Empowering Farmers through Knowledge

UK-Backed Training Program to Revolutionize Rwanda’s Fresh Produce Sales and Reduce Post-Harvest Losses

Farmers in Rwanda are set to receive valuable support through a UK-backed training program aimed at reducing post-harvest losses and increasing the sales of fresh produce. Over 100 fishers, community leaders, and farmers from across Rwanda will participate in this innovative initiative.

The training program is a collaboration between the Africa Centre of Excellence for Sustainable Cooling and Cold-chain (ACES) and experts from the UK, the Netherlands, and African countries. The program’s objective is to introduce clean cold-chain systems in Africa, ensuring that fresh produce reaches consumers in optimal condition while reducing greenhouse gas emissions, preserving natural resources, and enhancing the income of farmers and fishers.

Prof. Toby Peters, Director of the Centre for Sustainable Cooling at the University of Birmingham, highlights the importance of deploying sustainable technology to facilitate the transportation of fresh produce efficiently. By implementing the right practices, Rwanda aims to increase poultry meat production from 40,184 tonnes to 46,464 tonnes by 2024.

The training and knowledge building program will include workshops and collaborations with fishers, farmers, financiers, NGOs, policy-makers, and farmers’ organizations. ACES, the first center dedicated to sustainable cooling and cold-chain for food and health, aims to accelerate the deployment of sustainable connectivity in the food and health sectors.

This program is part of Rwanda’s efforts to unlock its economic potential and promote resilient and sustainable development. By equipping farming and fisher communities with the necessary knowledge and skills, the country aims to enhance its role in the local and global food value chain. The training will cover various aspects of cold-chain systems, empowering communities to build and operate financially sustainable cold-chains and community cooling hubs.

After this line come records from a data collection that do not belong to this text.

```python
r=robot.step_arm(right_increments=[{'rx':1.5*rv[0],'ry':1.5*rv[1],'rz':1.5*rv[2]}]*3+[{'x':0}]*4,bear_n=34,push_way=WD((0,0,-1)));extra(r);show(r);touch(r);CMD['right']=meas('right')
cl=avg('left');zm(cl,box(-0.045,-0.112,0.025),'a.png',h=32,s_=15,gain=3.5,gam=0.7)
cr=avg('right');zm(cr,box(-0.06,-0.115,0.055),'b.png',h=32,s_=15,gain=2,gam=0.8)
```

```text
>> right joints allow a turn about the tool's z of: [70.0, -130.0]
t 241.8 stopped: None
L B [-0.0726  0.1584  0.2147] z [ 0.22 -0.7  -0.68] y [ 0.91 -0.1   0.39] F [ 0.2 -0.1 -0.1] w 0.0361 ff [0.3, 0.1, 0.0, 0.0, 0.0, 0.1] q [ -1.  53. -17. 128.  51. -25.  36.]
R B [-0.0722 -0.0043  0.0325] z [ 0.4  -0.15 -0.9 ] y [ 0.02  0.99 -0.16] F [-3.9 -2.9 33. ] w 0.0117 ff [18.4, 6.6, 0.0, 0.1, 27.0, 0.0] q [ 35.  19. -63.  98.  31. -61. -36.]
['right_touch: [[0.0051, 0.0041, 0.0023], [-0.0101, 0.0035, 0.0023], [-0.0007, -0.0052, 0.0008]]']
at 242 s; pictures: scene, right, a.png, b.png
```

In addition to benefiting farmers and fishers, the program will also contribute to reducing food loss, supporting the distribution of vaccines and blood, and meeting the global demand for safe, healthy, and affordable food. Cold-chains are crucial to minimizing food loss, which can reach as high as 50% in many African countries. By integrating clean cold-chain systems, small-holders can increase their incomes up to five-fold, positively impacting their livelihoods.

The program is supported by academic partner institutions such as the University of Birmingham, the University of Rwanda, and international institutions from Kenya, the UK, and the Netherlands. Funding from the UK Government’s Department for Farming and Rural Affairs (Defra) has enabled ACES to provide technical assistance and support the development of Centers of Excellence in India as well.

Through capacity building, knowledge sharing, and the development of skilled refrigeration engineers, this program aims to create a network of sustainable cold-chain and cooling services in Rwanda. By adopting climate-friendly refrigerants and sustainable practices, Rwanda can enhance the resilience and sustainability of its supply chains and contribute to a more prosperous future for its farming and fishing communities.